Laboratório de Plasticidade Muscular, Departamento de Fisioterapia, Universidade Federal de São Carlos, São Carlos, SP, Brasil.
Departamento de Medicina, Universidade Federal de São Carlos, São Carlos, SP, Brasil.
Braz J Med Biol Res. 2018 Jul 23;51(9):e7394. doi: 10.1590/1414-431X20187394.

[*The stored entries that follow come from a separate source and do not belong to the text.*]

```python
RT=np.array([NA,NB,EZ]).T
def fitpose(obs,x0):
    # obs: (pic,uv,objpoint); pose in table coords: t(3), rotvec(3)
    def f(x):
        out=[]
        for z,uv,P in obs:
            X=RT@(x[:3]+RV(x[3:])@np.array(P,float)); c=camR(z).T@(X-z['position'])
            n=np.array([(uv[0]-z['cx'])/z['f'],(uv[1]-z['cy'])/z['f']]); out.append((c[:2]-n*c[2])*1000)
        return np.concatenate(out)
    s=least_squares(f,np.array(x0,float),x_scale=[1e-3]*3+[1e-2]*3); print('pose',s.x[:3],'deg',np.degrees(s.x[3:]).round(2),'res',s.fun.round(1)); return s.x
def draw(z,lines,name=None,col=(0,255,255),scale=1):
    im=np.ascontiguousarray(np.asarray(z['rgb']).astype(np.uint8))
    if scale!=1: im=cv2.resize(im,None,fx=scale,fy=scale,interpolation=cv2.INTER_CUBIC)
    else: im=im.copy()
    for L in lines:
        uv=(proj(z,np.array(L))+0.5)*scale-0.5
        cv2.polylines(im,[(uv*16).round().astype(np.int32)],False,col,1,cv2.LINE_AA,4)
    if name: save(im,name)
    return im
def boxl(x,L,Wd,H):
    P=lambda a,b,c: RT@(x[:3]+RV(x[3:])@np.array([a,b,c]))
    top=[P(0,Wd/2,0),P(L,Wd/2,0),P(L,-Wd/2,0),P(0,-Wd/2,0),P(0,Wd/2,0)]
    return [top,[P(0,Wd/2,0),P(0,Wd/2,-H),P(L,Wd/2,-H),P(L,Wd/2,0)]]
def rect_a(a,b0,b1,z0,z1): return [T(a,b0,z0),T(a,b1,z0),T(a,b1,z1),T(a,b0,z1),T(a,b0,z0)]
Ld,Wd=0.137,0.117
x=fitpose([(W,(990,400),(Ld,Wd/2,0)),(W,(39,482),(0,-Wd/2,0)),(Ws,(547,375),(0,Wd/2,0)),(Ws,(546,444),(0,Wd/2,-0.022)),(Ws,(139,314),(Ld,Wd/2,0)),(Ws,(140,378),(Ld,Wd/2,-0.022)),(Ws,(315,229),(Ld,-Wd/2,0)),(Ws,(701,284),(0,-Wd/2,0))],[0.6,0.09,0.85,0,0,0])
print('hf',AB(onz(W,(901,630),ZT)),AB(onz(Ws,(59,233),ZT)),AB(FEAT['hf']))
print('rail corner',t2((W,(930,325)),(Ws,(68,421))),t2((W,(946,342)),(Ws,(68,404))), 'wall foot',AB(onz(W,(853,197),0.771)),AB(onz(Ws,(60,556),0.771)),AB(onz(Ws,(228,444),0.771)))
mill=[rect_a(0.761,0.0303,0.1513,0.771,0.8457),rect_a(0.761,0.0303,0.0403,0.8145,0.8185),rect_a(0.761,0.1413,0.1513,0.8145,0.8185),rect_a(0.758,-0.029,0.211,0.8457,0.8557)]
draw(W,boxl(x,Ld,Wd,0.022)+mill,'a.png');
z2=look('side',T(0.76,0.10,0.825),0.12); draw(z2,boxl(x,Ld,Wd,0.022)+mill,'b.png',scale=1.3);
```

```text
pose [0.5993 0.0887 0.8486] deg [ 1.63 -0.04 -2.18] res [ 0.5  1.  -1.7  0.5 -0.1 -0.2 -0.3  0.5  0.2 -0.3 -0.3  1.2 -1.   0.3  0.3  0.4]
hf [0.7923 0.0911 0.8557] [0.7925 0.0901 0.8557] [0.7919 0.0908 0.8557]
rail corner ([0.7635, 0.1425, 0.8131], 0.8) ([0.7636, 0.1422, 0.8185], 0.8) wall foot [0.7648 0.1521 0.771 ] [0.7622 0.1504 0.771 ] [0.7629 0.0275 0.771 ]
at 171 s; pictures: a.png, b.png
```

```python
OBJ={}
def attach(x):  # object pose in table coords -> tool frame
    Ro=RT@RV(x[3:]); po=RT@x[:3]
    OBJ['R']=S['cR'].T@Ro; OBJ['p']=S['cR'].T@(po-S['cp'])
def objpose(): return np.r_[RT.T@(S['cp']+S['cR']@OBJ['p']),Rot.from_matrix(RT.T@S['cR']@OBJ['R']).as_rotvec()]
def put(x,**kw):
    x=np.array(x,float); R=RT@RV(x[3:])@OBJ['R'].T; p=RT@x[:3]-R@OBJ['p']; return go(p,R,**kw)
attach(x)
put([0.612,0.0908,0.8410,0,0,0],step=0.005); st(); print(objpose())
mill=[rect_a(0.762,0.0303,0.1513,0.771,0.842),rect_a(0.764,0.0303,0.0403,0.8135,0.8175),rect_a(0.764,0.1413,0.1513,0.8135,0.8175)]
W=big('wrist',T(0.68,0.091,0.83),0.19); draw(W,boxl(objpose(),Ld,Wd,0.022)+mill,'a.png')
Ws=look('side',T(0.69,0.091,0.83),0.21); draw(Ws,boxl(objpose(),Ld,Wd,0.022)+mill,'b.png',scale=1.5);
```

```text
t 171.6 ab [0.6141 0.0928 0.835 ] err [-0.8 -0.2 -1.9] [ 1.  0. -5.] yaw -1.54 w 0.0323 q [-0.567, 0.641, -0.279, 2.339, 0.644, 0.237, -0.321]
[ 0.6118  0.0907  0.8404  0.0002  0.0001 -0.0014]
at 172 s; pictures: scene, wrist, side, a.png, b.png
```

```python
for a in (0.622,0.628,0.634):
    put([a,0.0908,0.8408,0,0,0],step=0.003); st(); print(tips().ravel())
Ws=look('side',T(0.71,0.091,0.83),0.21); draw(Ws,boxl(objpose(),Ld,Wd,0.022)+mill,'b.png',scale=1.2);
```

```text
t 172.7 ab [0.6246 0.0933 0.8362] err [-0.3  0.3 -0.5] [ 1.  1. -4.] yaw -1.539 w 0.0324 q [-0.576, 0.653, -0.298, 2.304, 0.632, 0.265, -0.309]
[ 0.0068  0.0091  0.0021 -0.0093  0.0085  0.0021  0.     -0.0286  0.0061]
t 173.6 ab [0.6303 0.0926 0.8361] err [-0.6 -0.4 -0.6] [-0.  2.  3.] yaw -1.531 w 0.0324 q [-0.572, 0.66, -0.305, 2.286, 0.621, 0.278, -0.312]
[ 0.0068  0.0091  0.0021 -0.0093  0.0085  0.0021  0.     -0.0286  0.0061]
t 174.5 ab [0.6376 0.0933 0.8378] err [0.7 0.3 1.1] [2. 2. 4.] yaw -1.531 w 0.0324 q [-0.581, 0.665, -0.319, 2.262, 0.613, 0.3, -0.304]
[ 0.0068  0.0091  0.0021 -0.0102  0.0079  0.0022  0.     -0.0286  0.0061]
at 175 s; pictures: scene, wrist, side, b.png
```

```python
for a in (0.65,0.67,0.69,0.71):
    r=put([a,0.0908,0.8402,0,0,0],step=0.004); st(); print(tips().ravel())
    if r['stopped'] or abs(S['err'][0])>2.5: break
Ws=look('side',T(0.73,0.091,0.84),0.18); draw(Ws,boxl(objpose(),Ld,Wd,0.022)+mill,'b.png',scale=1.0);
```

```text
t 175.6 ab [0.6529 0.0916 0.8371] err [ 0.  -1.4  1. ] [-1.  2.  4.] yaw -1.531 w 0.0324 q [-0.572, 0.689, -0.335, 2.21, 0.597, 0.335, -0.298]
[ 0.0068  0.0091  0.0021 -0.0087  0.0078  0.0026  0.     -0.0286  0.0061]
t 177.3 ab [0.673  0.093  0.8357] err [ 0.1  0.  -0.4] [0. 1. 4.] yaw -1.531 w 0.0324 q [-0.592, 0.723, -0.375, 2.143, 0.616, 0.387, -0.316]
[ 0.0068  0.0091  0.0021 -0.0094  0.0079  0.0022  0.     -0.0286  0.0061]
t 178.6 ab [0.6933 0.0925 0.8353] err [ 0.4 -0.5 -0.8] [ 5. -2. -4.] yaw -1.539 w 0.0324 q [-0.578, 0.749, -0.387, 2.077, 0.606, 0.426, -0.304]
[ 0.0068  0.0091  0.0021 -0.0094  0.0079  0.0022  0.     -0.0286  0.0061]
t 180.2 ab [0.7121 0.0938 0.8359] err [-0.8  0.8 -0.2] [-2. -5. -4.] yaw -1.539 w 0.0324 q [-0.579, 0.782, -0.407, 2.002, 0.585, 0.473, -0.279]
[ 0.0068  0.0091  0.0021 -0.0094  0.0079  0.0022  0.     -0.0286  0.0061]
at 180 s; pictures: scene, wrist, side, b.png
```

The aim of this study was to compare muscle strength in male subjects with type 2 diabetes mellitus (DM2) with and without low plasma testosterone levels and assess the relationship between muscle strength, testosterone levels, and proinflammatory cytokines. Males (75) aged between 18 and 65 years were divided into 3 groups: control group that did not have diabetes and had a normal testosterone plasma level (>250 ng/dL), DnormalTT group that had DM2 with normal testosterone levels, and the DlowTT group that had DM2 and low plasma testosterone levels (<250 ng/dL). The age (means±SD) of the groups was 48.4±10, 52.6±7, and 54.6±7 years, respectively. Isokinetic concentric and isometric torque of knee flexors and extensors were analyzed by an isokinetic dynamometer. Plasma testosterone and proinflammatory cytokine levels were determined by chemiluminescence and ELISA, respectively. Glycemic control was analyzed by glycated hemoglobin (HbA1C). In general, concentric and isometric torques were lower and tumor necrosis factor (TNF)-α, interleukin (IL)-6, and IL-1β plasma levels were higher in the groups with diabetes than in controls. There was no correlation between testosterone level and knee torques or proinflammatory cytokines. Concentric and isometric knee flexion and extension torque were negatively correlated with TNF-α, IL-6, and HbA1C. IL-6 and TNF-α were positively correlated with HbA1C. The results of this study demonstrated that muscle strength was not associated with testosterone levels in men with DM2. Low muscle strength was associated with inflammatory markers and poor glycemic control.
本研究旨在比较 2 型糖尿病(DM2)男性患者中伴有和不伴有低血浆睾酮水平的肌肉力量,并评估肌肉力量、睾酮水平和促炎细胞因子之间的关系。18 至 65 岁的男性(75 人)分为 3 组:无糖尿病且血浆睾酮水平正常(>250ng/dL)的对照组、DM2 伴正常睾酮水平的 DnormalTT 组和 DM2 伴低血浆睾酮水平(<250ng/dL)的 DlowTT 组。各组的年龄(平均值±标准差)分别为 48.4±10、52.6±7 和 54.6±7 岁。使用等速测力计分析膝关节屈肌和伸肌的等速向心和等长扭矩。通过化学发光法和 ELISA 分别测定血浆睾酮和促炎细胞因子水平。糖化血红蛋白(HbA1C)分析血糖控制情况。一般来说,与对照组相比,糖尿病组的向心和等长扭矩较低,肿瘤坏死因子(TNF)-α、白细胞介素(IL)-6 和 IL-1β 血浆水平较高。睾酮水平与膝关节扭矩或促炎细胞因子之间无相关性。等速和等长膝关节屈伸扭矩与 TNF-α、IL-6 和 HbA1C 呈负相关。IL-6 和 TNF-α与 HbA1C 呈正相关。本研究结果表明,DM2 男性的肌肉力量与睾酮水平无关。低肌肉力量与炎症标志物和血糖控制不良有关。